玩游戏的时候,我的朋友们都很喜欢为了“剧情npc哪个更hot”之类的话题写小论文大吵八十回合。我从未有过这种体验。

我锐评:“都很刻意啊,就设计好各种帅哥靓女开屏或者破碎给玩家看,就好像一种游戏公司捏出来的童养媳。”说罢,我便被痴迷某3a大作某女npc的朋友敲了脑袋。

总而言之,就我个人而言,我从来没有任何crush(突如其来的迷恋、钟情)时刻。不过那也是过去的事情了。为了高考,朋友和我afk了所有的游戏,潜心study。结果出来,她喜笑颜开,我愁眉苦脸。

现在的我,19岁,女大学生,二年级。高考滑档,满心以为我至少可以上本地某还可以大学的我如遭雷击,狂妄自大的报应来临,最终来了这所后来被调侃为“亚逼大学”的学校就读。

这所大学极其三流,毫无头衔,但这都不是事儿,我能克服;但如果你的同学都在飞🍃,喝酒喝到吐,那问题就大了。
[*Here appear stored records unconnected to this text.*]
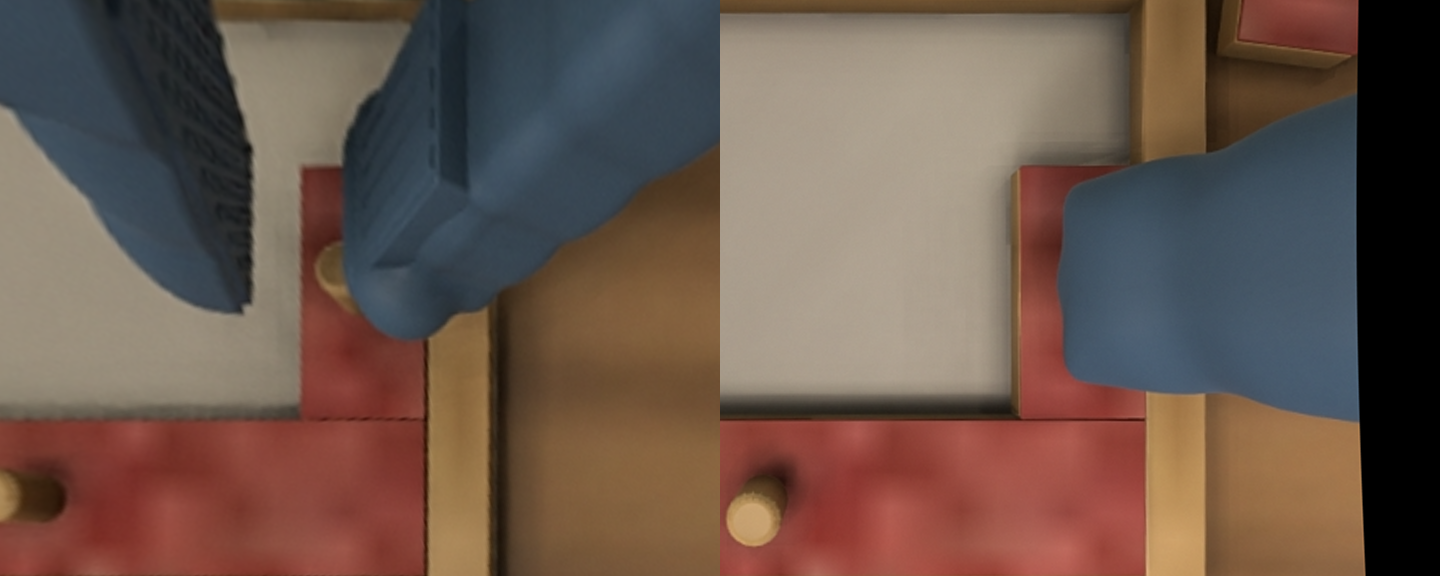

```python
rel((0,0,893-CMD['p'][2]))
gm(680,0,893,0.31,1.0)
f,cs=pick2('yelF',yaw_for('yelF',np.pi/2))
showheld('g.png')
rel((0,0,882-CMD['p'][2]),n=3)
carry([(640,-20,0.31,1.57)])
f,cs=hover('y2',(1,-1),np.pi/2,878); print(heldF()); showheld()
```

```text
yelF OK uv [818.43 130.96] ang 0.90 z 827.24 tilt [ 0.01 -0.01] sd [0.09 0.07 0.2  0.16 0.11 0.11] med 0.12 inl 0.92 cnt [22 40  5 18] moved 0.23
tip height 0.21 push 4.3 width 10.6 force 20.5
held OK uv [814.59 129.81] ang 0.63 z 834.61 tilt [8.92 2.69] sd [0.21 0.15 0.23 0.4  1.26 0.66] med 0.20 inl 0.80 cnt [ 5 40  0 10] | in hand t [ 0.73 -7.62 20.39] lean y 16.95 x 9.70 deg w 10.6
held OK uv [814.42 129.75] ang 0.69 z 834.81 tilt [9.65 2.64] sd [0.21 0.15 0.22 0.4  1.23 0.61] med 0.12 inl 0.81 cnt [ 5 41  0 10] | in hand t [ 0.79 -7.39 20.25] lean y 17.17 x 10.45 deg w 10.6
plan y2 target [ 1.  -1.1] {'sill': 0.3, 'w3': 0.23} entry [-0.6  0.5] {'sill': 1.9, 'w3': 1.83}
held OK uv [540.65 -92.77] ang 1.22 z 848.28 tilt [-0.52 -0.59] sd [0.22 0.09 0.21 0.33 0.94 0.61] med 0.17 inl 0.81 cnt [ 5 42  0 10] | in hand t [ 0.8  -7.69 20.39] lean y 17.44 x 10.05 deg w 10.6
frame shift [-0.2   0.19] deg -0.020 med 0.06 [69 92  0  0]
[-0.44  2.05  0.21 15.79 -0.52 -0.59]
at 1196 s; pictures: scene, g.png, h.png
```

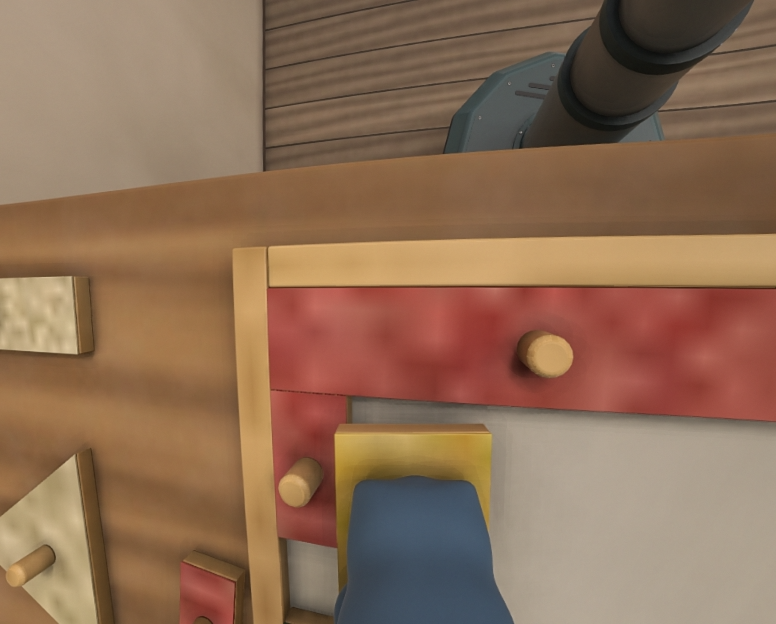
新生致辞的时候,我们四五十岁左右的男性校长走上演讲台,还没说上一句话就打了个酒嗝。在他顺利讲了一堆还算漂亮的场面话后,台下的高年级前辈开始突然的发病:往台上扔纸飞机、吹口哨和卡祖笛、往头上浇啤酒。我目瞪口呆,旁边的姐们却猛拍大腿,说:“这学校来对了!”

如今,我已经在这个大学呆了一年。

这所大学的优势有两个。一,宿舍是二人公寓,用洋文说就是two bed flat,共用浴室;二,上课是打卡制度,并非选课制,只要是学分修满,你想上什么课直接去打卡就是。弊端数也数不清,比如我的酒鬼宿友、被腌菜塞爆的公用冰箱、糟糕混乱的校内交通、一塌糊涂的食堂……我每日的迷思就是这个破学校怎么运营得下去?为什么有钱装豪华宿舍没钱搞教育?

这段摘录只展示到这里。